Between Cybershell's rundown of Sonic Adventure DX's problems and "The Ultimate Guide to SADX Sins," I think the book has been written on why this is such a bad port. I'd tell you to just watch Cybershell's video, but he'd tell you to read the Dreamcastify article, and that means I'm already too far down the chain to add anything new when it comes to this game's busted lighting, plasticy characters, or its issues with sound scripting. Most reasonable people playing SADX in the Year of our Jericho 24 will address these issues with mods, like PkR's Dreamcast Conversion, which is pretty comprehensive and can be paired with other mods like SonicFreak94's Lantern Engine and ItsEasyActually's Character Restoration mod to bring DX closer to the Dreamcast release.

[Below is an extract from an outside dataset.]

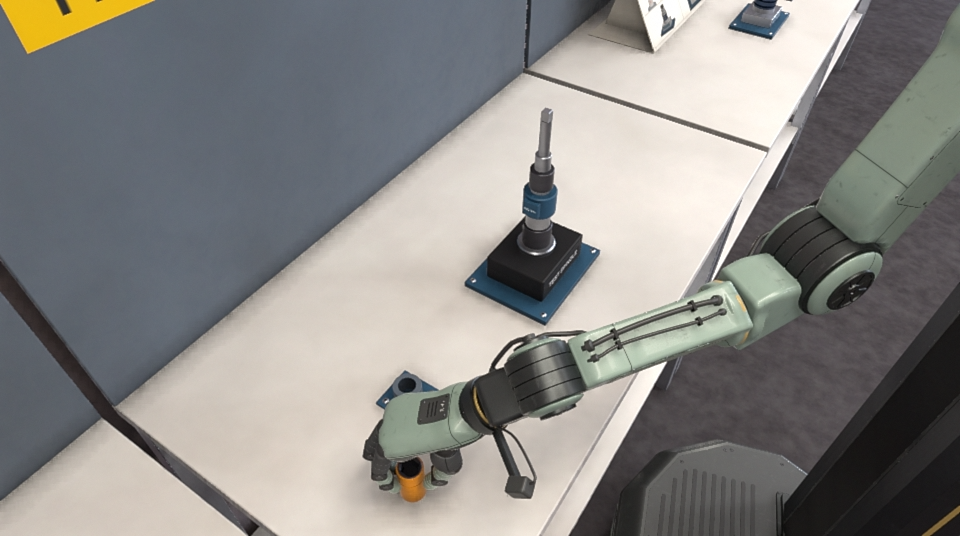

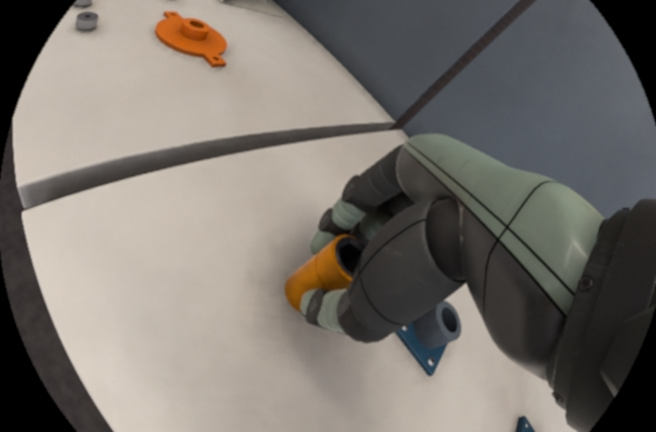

I am not a "reasonable person," though. In fact, I'm pretty god damn unreasonable, which is why I decided to play SADX off my Wii's hard drive. Call it tradition, or laziness, or whatever, but I needed my Sonic Adventure DX raw, just the way grandma made it back in 2003. Twenty years later, nothing has changed.

Obviously, I agree that all the issues with lighting, textures, and models are detrimental and make the game look substantially worse both from the perspective of fidelity and aesthetic charm. What I have a larger issue with is the amount of collision detection issues that I'm pretty sure are introduced in this version of the game. Perhaps it's just dumb luck, but I played the original Sonic Adventure not too long ago and did not have nearly as many issues with Sonic getting stuck on walls, clipping through barriers, or breaking out of scripted events and flying into the void.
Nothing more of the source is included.